Sickle cell anaemia
Autosomal recessive condition in which there is abnormal structure of the globin chain.
Most common haemoglobinopathy.
As HbF synthesis is normal, it presents at 6 months.
M = F
Occurs most frequently in Africa, Middle East, India and the Mediterranean.
A point mutation on chromosome 11 results in a substitution valine for glutamine at the sixth codon on the β globin chain to form haemoglobin (Hb)S. Infection, dehydration, hypoxia and cold may precipitate a sickle crisis. Classical sickle cell anaemia is a result of the presence of two mutations, i.e. HbSS, other combinations that produce sickle cell anaemia include Sβ thal, SD, SE and SC variants.
HbS molecules, when deoxygenated tend to aggregate into rigid polymers. The red blood cells become inflexible and sickle shaped and become trapped in the microcirculation, especially within bones, resulting in microvessel occlusion.
Sickle cell trait (the carrier state) is asymptomatic, but offers protection against falciparum malaria. Sickle cell anaemia is a clinical spectrum ranging from asymptomatic to severe haemolytic anaemia and recurrent sickle crises. Painful vascular occlusive crises typically produce symptoms of bone pain and pleuritic chest pain with a lowgrade fever. Severe occlusive crises may result in seizures and hemiparesis due to cerebral vessel occlusion, haematuria due to occlusion of the renal microcirculation, priapism, splenic infarcts and liver damage. Other patterns of crisis:
· Acute sequestration (pooling of blood in liver and spleen) requires transfusion for apparent hypovolaemia.
· Pulmonary infarction may occur in association with pneumonitis termed acute chest syndrome. Complications
Patients have a susceptibility to infections including streptococcal infections and osteomyelitis often due to salmonella. Avascular necrosis particularly of the femoral head may occur. Patients may develop renal failure due to recurrent renal damage and papillary necrosis. Retinal detachment and proliferative retinopathy may result in blindness. See also complications of haemolytic anaemia .
· Full blood count shows anaemia. Blood film shows a high reticulocyte count and sickle shaped red blood cells.
· Sickle screening tests use a reducing solution, which causes HbS to precipitate. They are used as a first line test and for screening preoperatively.
· Haemoglobin electrophoresis is used to diagnose both sickle cell trait and sickle cell disease (see Fig. 12.5).
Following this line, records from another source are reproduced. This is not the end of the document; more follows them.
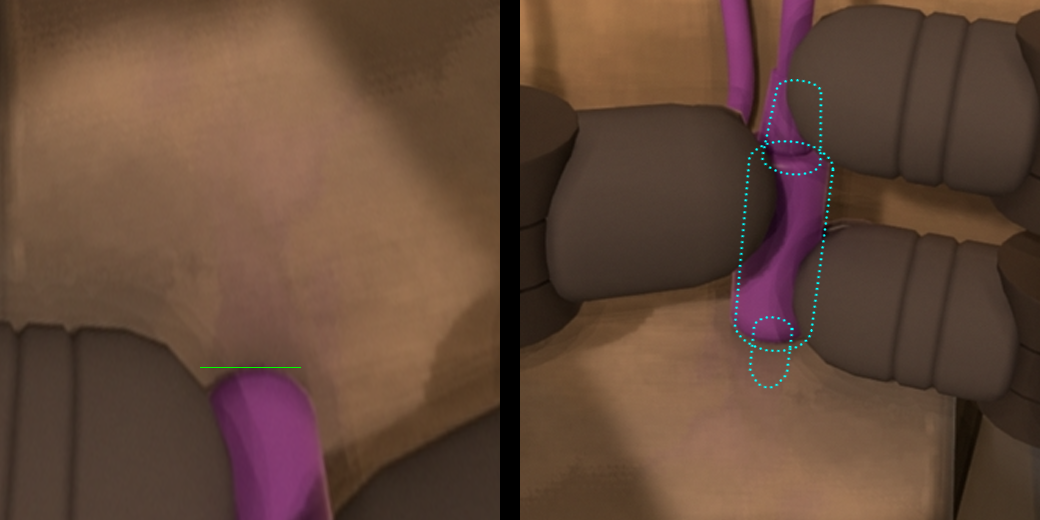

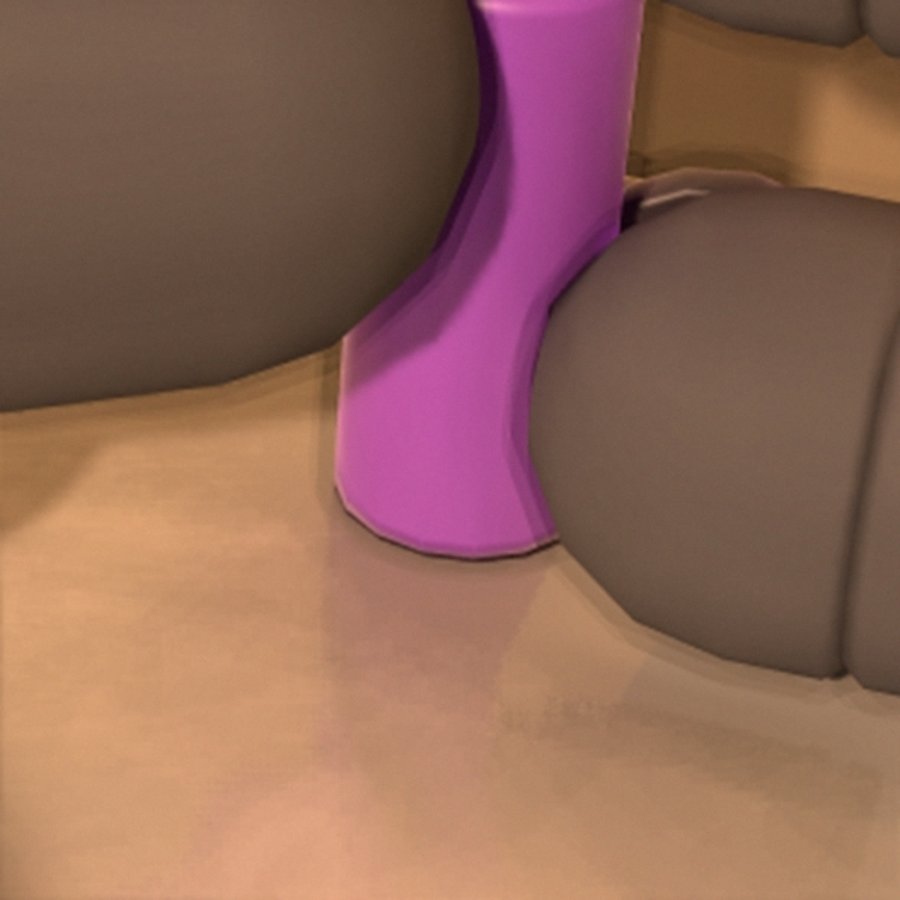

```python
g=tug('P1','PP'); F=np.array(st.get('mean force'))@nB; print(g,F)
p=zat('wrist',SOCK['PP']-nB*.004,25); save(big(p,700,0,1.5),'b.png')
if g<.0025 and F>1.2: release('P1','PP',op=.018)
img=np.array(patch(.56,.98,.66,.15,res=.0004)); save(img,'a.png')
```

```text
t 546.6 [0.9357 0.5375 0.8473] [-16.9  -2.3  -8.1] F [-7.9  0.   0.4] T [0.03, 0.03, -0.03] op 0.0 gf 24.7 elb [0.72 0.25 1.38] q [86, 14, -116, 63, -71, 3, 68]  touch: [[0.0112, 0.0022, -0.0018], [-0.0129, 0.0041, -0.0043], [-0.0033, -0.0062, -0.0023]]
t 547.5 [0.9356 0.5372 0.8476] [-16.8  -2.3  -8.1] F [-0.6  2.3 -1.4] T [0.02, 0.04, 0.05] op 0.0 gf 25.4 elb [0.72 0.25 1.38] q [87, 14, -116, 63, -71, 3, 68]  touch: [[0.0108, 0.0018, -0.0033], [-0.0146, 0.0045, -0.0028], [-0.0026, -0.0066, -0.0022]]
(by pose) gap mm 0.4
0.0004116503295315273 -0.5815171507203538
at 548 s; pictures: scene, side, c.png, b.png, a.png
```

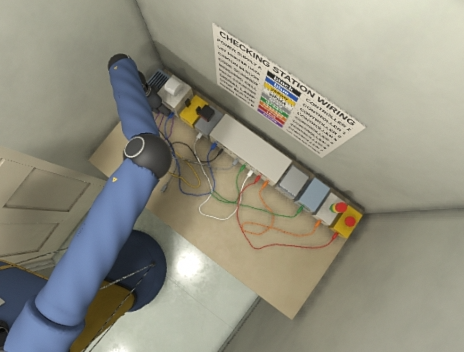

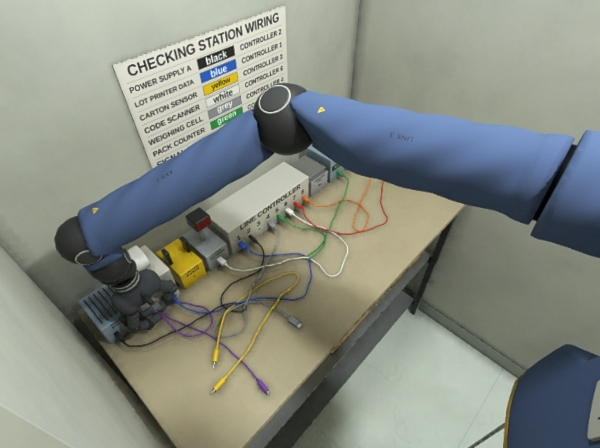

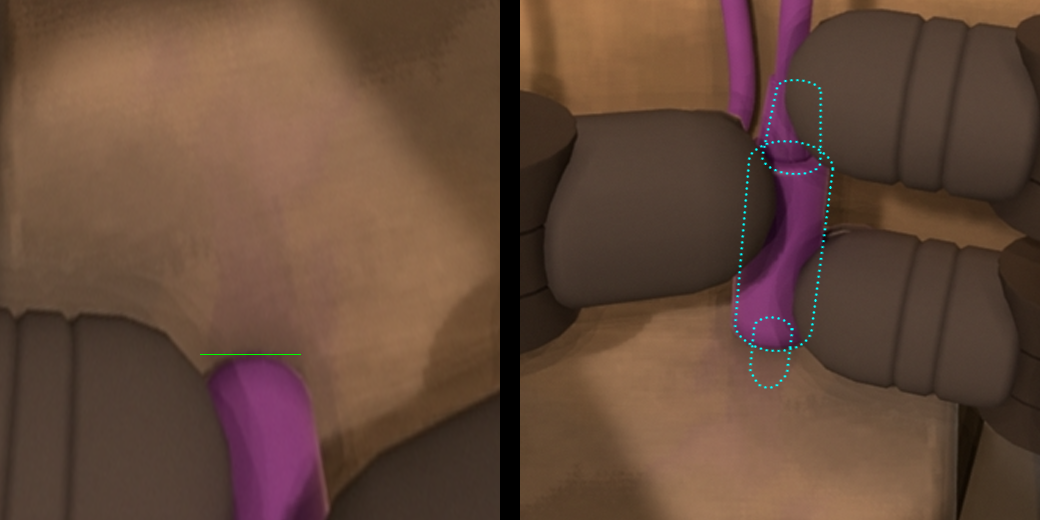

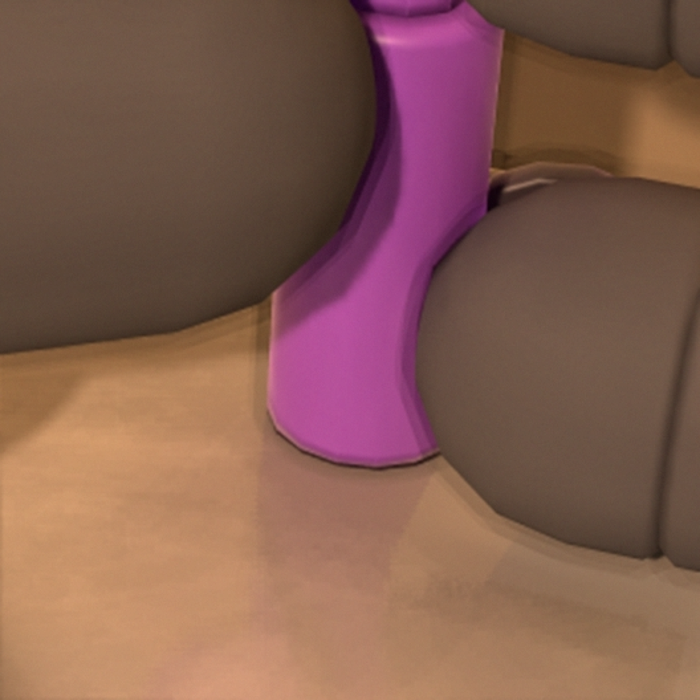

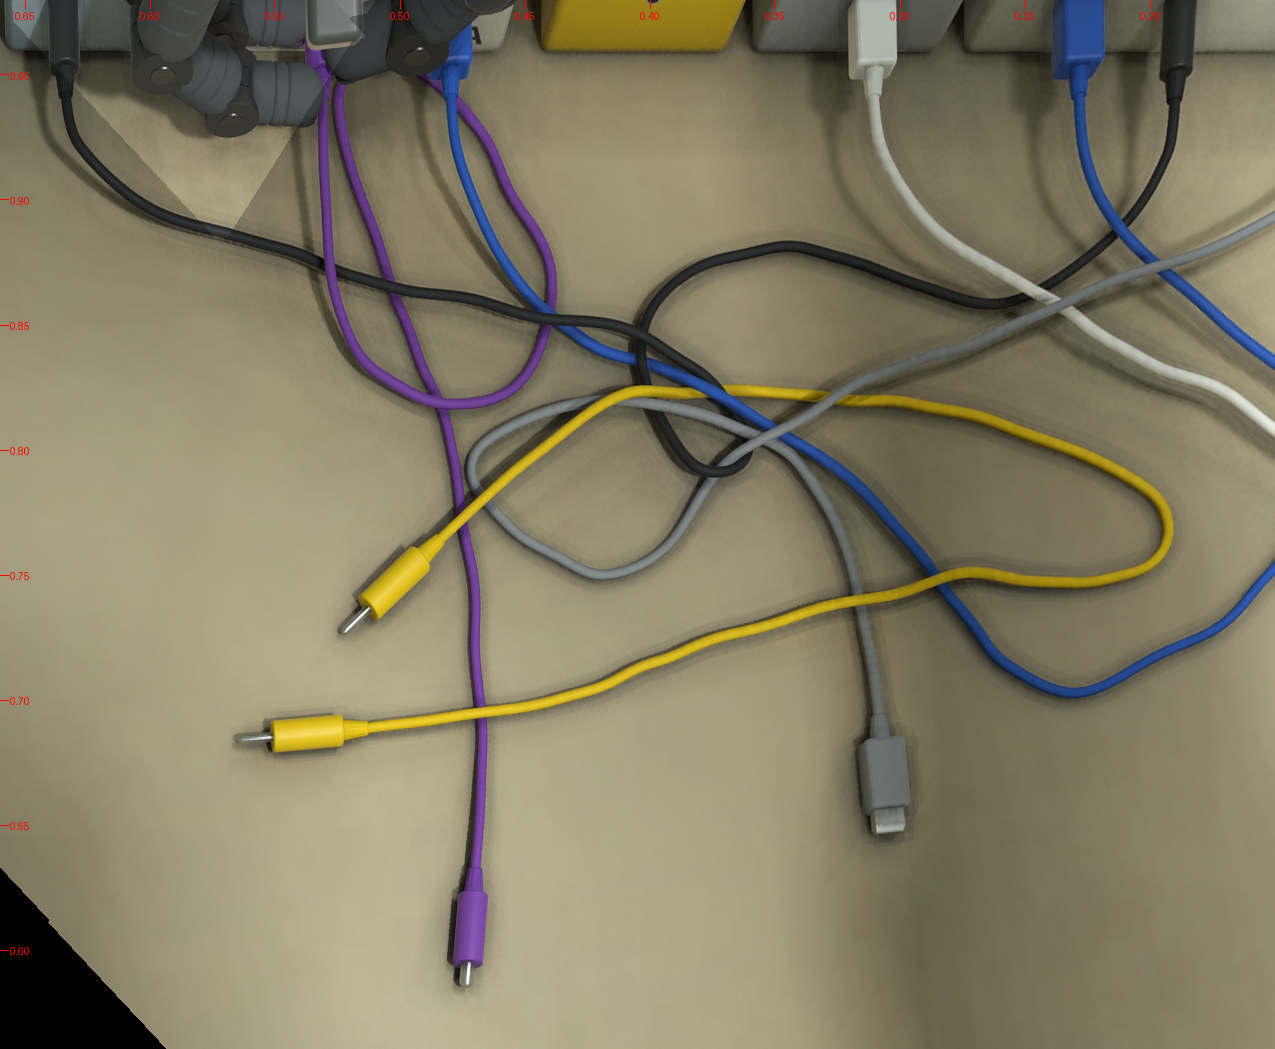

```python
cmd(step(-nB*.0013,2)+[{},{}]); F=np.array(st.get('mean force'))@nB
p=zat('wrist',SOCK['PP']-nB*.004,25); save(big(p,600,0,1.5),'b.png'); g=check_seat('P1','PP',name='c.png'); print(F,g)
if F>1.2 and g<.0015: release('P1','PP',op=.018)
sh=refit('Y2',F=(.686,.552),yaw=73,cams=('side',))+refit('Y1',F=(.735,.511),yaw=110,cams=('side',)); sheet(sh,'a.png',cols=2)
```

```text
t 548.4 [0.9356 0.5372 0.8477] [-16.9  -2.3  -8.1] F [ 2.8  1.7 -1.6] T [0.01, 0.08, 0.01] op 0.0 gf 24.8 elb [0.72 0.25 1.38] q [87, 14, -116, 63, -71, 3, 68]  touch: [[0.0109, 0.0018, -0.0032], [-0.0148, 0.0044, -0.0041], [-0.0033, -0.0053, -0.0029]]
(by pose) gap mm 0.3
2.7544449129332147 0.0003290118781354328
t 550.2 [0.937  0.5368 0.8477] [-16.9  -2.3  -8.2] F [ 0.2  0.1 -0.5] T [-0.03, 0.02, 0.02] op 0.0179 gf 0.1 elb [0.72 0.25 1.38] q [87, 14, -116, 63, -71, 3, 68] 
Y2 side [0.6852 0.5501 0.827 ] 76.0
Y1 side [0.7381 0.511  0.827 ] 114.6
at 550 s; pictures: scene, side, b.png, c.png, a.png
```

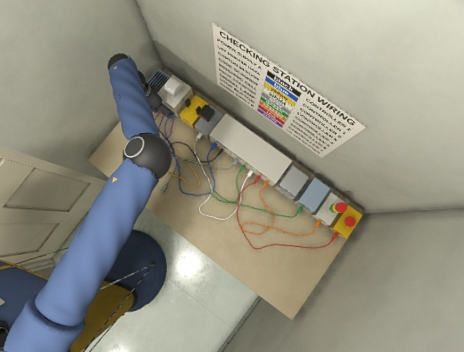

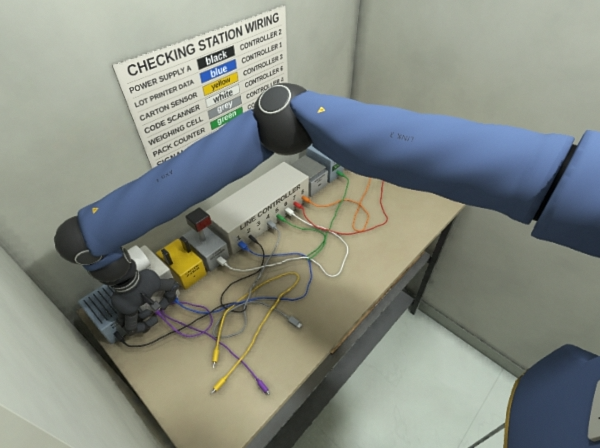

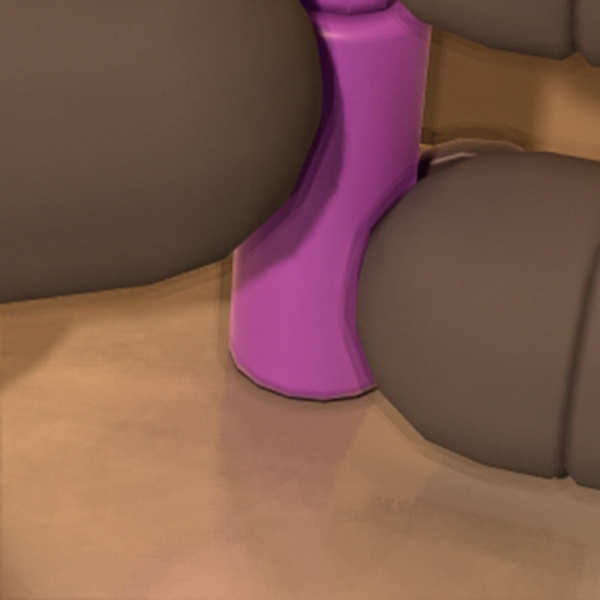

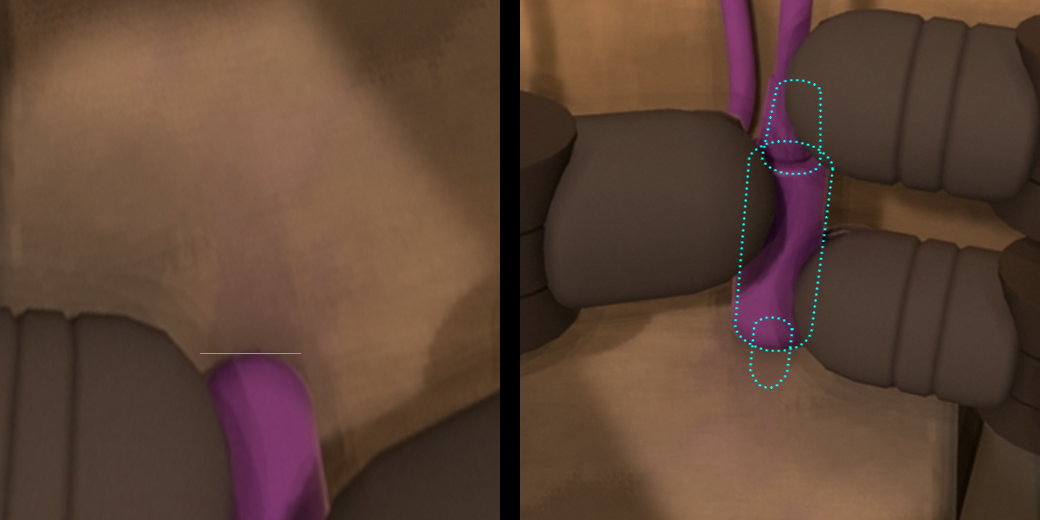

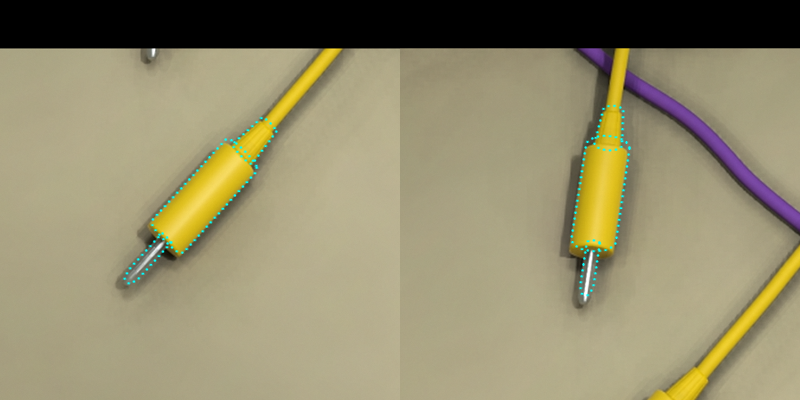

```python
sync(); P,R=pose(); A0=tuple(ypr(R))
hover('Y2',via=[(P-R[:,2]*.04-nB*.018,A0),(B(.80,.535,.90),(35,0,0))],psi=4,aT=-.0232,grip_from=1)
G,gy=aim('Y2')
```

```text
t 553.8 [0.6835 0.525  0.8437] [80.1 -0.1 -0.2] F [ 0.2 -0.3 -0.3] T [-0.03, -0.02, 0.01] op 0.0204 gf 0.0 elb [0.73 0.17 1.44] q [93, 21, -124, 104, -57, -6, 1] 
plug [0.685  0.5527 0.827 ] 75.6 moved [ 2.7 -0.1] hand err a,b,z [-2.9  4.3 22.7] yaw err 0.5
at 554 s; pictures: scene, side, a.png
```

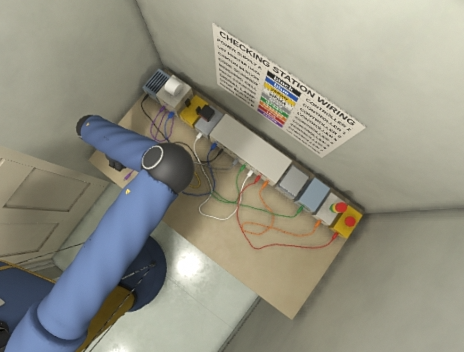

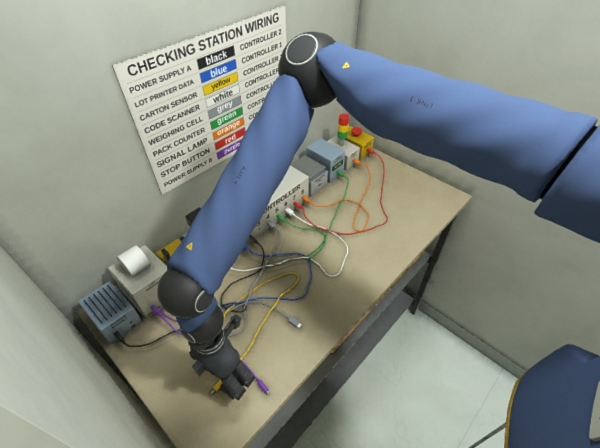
· X-ray of the tubular bones may show destruction and medullary sclerosis together with periosteal bone formation.
Treatment is largely symptomatic with prophylactic antibiotics, folic acid and pneumococcal vaccination. Management of a painful crisis includes oxygenation, adequate hydration and analgesia. Any associated bacterial infection should be treated with antibiotics. Acute sequestration requires blood transfusion, as patients become shocked. Severe crises such as priapism, acute chest syndrome or cerebral infarction require exchange blood transfusions to remove sickle cells. Transfusions may also be indicated in patients with regular severe crises and preoperatively.
There is marked variation in the severity of the condition, some patients have a relatively normal life span with few complications. In the most severe cases patients die from severe infarctions or sequestration.